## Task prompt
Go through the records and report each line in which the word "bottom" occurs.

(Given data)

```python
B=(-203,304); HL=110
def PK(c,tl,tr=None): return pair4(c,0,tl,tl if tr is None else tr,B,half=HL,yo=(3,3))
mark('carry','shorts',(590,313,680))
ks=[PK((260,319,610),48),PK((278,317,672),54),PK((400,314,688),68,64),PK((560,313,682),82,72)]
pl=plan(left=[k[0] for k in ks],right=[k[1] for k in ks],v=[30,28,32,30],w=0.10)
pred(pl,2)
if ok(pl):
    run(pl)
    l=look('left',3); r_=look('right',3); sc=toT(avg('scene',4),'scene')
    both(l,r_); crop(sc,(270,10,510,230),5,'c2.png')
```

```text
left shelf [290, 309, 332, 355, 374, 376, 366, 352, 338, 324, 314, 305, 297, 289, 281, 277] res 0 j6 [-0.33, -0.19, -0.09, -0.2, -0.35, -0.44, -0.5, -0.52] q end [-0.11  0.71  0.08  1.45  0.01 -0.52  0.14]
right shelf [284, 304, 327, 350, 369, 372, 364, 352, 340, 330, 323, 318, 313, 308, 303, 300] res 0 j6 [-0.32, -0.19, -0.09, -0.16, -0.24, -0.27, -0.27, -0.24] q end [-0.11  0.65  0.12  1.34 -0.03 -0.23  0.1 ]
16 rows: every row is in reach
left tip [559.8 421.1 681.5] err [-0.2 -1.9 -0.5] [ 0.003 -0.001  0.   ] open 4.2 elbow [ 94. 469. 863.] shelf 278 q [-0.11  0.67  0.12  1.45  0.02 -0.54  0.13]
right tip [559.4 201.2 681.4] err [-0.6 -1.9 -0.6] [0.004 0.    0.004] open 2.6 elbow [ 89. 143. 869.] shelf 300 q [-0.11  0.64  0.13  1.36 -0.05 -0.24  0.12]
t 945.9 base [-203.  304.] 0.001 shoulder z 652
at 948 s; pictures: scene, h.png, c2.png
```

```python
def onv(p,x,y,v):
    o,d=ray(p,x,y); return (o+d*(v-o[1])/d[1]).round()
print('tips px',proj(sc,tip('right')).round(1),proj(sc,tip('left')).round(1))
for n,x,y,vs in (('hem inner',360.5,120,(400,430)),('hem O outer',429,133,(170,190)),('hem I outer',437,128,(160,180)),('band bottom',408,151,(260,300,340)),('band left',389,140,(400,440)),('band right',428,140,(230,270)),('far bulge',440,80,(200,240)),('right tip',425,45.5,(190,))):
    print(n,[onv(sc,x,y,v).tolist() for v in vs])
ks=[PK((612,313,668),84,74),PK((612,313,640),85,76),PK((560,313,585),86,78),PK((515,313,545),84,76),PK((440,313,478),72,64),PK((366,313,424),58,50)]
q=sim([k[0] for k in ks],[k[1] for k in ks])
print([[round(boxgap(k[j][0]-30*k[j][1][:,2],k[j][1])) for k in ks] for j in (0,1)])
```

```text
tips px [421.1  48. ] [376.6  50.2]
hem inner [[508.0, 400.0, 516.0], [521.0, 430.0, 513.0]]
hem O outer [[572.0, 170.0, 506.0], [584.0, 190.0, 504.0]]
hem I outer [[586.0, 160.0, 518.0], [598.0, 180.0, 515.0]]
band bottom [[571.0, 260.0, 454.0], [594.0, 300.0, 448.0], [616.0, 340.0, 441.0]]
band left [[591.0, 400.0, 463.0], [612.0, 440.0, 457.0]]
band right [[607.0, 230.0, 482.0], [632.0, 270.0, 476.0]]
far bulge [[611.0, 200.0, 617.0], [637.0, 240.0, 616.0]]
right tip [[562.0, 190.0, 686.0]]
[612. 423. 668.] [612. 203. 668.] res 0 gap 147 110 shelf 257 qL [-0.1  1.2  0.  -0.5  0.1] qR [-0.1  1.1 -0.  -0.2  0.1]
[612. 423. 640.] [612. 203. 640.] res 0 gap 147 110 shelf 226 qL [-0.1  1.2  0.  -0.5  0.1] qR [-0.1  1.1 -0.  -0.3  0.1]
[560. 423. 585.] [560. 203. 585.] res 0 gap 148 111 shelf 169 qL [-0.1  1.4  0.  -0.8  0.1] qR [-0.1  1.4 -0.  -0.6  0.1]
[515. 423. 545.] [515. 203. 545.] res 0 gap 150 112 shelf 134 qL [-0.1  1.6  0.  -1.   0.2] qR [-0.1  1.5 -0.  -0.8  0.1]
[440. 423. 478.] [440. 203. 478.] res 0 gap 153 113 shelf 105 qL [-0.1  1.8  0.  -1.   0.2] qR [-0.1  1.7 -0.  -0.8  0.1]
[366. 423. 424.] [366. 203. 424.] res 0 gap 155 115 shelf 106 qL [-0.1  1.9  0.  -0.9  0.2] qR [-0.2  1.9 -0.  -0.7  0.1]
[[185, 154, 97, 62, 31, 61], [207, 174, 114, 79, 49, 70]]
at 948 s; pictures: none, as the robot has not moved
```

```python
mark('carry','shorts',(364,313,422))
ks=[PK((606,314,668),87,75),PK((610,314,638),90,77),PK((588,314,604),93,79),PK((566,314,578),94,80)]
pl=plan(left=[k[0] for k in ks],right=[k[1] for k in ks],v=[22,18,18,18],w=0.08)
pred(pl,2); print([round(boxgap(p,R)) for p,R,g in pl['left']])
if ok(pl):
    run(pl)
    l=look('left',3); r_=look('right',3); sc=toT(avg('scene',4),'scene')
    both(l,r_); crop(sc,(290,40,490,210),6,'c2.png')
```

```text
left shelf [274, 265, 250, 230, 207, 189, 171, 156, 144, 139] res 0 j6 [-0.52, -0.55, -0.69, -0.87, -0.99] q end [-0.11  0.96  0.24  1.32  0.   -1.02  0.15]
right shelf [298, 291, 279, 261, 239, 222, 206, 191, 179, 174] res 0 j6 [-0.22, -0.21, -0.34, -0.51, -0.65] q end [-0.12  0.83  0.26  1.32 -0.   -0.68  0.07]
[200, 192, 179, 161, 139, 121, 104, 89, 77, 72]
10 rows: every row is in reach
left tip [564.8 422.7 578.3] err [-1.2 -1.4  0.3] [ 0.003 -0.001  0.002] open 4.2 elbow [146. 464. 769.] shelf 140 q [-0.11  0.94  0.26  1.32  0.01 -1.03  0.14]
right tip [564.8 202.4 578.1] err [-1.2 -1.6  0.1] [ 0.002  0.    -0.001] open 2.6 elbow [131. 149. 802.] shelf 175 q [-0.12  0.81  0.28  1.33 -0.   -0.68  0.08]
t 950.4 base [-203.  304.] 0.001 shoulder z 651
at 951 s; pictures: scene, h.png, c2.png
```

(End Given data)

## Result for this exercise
for n,x,y,vs in (('hem inner',360.5,120,(400,430)),('hem O outer',429,133,(170,190)),('hem I outer',437,128,(160,180)),('band bottom',408,151,(260,300,340)),('band left',389,140,(400,440)),('band right',428,140,(230,270)),('far bulge',440,80,(200,240)),('right tip',425,45.5,(190,))):
band bottom [[571.0, 260.0, 454.0], [594.0, 300.0, 448.0], [616.0, 340.0, 441.0]]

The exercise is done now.